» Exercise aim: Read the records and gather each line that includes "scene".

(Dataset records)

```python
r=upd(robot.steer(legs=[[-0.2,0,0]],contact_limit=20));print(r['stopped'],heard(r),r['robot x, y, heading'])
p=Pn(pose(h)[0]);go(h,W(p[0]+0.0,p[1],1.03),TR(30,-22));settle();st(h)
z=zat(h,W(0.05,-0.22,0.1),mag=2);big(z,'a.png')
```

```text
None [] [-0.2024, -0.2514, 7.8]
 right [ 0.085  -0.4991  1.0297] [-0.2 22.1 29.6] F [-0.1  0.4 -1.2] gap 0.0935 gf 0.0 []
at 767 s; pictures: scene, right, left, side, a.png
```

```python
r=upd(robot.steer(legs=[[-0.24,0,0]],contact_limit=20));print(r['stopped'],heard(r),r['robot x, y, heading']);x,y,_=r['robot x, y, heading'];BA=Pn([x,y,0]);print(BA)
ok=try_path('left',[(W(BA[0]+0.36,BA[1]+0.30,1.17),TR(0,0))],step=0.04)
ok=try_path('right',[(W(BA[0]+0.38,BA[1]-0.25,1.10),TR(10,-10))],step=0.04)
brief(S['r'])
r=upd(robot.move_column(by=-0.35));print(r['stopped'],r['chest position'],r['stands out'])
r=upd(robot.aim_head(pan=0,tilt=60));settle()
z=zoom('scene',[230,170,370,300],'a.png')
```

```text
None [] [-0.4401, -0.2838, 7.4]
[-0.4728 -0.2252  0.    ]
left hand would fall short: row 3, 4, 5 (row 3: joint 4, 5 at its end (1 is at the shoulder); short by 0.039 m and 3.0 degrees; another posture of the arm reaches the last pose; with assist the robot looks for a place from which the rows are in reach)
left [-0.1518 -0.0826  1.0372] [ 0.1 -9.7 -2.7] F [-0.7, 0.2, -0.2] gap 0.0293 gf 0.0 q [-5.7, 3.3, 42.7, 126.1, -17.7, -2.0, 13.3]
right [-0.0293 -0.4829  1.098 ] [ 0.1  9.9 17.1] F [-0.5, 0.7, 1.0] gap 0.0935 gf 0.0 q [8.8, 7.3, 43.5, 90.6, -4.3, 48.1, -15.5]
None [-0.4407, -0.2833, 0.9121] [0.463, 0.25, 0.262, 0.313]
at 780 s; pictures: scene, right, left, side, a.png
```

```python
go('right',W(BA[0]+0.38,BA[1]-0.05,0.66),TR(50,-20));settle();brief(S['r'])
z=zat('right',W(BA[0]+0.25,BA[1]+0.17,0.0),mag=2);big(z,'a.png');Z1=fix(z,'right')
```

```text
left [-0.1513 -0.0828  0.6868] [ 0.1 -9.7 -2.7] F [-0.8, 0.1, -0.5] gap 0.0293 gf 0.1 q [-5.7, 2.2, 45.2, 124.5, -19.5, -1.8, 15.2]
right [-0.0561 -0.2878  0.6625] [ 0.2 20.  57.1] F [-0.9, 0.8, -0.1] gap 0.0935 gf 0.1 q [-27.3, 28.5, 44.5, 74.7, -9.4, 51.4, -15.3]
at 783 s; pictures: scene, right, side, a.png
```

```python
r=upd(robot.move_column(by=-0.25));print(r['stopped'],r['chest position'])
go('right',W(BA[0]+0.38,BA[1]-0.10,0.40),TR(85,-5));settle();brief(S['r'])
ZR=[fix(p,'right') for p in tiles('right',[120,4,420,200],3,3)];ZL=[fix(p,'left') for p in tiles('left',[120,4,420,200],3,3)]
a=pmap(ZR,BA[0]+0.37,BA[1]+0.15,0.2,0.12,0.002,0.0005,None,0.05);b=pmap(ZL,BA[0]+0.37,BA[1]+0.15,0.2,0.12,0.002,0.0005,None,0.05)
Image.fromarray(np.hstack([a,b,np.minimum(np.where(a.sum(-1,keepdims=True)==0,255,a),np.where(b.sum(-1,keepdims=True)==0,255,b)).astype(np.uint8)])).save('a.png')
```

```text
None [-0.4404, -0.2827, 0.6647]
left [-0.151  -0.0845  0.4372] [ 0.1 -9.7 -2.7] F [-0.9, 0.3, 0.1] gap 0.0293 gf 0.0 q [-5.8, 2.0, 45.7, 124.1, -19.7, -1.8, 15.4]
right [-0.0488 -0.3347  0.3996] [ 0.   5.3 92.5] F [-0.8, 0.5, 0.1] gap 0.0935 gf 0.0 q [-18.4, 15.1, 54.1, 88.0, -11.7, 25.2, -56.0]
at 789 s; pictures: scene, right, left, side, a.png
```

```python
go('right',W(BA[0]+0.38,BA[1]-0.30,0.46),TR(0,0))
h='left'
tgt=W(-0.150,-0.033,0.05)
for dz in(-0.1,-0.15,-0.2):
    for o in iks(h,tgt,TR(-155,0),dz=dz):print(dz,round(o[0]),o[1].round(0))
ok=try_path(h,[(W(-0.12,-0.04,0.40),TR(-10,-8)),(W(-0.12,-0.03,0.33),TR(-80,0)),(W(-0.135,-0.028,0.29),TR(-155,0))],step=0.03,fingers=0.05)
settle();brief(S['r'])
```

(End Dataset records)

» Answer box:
at 767 s; pictures: scene, right, left, side, a.png
z=zoom('scene',[230,170,370,300],'a.png')
at 780 s; pictures: scene, right, left, side, a.png
at 783 s; pictures: scene, right, side, a.png
at 789 s; pictures: scene, right, left, side, a.png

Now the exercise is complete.